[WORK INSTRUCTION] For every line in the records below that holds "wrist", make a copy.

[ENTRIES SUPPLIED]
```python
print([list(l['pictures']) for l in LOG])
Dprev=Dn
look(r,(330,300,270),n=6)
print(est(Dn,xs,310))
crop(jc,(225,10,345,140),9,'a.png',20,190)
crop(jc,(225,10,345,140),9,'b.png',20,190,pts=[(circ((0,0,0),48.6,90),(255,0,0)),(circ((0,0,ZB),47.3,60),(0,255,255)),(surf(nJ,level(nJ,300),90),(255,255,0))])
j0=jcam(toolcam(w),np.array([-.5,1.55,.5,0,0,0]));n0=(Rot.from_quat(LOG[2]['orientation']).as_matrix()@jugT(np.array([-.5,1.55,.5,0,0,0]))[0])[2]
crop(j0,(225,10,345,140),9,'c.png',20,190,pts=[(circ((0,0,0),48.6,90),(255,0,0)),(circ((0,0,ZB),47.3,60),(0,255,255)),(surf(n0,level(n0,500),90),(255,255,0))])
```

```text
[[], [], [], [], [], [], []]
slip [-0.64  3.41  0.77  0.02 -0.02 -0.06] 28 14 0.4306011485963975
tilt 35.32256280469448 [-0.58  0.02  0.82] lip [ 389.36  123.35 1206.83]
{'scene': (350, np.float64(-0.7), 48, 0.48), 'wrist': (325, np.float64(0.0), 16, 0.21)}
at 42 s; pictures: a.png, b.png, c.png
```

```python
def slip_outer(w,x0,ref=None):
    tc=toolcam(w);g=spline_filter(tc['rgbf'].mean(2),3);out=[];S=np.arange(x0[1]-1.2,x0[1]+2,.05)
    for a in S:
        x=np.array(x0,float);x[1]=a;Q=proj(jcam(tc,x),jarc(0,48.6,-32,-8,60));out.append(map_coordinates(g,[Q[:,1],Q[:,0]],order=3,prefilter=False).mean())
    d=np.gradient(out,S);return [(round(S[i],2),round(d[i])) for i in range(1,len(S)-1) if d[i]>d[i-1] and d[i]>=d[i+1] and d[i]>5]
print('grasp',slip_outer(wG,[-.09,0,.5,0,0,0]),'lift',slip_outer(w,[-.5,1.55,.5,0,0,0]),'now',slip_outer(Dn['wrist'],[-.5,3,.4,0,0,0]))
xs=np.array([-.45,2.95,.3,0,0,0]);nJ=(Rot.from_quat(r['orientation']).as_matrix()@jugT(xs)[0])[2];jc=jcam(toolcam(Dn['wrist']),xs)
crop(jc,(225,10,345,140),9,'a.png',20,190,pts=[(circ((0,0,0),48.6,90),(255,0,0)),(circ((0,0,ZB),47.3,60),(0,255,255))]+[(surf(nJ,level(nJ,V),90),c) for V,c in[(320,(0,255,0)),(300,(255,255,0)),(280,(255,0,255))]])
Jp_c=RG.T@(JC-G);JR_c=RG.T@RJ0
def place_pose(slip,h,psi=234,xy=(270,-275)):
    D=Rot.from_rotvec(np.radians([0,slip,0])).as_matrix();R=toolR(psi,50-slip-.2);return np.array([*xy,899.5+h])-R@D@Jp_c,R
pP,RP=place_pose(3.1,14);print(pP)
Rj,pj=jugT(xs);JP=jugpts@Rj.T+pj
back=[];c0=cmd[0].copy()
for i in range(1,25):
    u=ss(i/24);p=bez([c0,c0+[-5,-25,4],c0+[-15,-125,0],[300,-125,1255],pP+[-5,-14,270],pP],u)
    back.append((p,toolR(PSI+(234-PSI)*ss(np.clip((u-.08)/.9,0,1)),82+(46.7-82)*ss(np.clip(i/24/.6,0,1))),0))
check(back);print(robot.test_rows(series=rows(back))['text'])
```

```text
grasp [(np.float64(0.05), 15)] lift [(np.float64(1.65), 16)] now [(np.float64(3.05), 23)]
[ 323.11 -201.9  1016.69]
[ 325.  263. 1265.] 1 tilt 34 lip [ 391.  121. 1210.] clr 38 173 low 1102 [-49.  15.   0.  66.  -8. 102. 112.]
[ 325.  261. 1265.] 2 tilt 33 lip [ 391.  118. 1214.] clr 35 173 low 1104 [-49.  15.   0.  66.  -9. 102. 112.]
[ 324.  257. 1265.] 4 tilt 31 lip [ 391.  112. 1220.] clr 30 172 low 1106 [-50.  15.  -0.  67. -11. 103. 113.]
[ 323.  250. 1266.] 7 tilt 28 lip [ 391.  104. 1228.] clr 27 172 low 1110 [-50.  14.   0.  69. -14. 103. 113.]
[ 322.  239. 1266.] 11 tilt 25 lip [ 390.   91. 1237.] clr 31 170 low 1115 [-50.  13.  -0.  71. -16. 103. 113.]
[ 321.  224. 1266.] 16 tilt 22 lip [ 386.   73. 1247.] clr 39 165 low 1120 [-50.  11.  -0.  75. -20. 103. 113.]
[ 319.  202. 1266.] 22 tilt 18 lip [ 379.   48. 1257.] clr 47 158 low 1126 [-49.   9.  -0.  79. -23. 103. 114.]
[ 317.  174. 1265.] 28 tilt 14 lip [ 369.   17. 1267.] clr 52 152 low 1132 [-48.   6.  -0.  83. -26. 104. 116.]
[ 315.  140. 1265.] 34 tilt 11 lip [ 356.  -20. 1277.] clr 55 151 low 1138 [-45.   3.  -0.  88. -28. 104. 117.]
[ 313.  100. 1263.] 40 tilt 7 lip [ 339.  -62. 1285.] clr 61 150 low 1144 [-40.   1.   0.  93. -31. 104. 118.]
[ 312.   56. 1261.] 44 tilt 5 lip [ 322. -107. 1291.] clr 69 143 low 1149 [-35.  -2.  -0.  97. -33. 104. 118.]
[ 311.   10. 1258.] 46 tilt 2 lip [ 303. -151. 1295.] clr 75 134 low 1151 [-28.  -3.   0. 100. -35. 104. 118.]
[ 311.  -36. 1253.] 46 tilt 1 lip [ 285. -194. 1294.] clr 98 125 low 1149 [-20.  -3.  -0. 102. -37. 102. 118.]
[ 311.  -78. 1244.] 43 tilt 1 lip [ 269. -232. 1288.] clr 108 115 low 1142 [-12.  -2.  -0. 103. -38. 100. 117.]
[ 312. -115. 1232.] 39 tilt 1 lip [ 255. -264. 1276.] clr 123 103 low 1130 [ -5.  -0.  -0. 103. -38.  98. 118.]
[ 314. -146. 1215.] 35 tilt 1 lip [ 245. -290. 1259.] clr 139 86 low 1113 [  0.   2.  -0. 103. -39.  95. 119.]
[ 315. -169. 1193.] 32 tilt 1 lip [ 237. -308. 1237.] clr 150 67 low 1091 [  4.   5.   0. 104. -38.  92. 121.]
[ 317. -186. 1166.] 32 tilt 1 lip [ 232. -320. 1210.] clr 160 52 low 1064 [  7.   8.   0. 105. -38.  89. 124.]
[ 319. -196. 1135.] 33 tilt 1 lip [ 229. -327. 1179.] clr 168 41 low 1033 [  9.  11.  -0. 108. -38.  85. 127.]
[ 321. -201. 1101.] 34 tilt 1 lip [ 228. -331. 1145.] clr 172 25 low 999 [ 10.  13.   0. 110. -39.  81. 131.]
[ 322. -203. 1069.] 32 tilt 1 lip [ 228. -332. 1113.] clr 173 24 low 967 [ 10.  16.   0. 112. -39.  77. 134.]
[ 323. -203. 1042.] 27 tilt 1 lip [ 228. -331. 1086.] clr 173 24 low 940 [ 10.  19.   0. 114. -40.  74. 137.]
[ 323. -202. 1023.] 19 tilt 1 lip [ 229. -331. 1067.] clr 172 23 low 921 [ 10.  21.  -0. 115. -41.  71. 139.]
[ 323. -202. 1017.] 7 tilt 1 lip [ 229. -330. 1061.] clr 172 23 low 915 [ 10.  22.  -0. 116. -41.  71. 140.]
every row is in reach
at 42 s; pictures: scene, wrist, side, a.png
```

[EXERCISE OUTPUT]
{'scene': (350, np.float64(-0.7), 48, 0.48), 'wrist': (325, np.float64(0.0), 16, 0.21)}
print('grasp',slip_outer(wG,[-.09,0,.5,0,0,0]),'lift',slip_outer(w,[-.5,1.55,.5,0,0,0]),'now',slip_outer(Dn['wrist'],[-.5,3,.4,0,0,0]))
xs=np.array([-.45,2.95,.3,0,0,0]);nJ=(Rot.from_quat(r['orientation']).as_matrix()@jugT(xs)[0])[2];jc=jcam(toolcam(Dn['wrist']),xs)
at 42 s; pictures: scene, wrist, side, a.png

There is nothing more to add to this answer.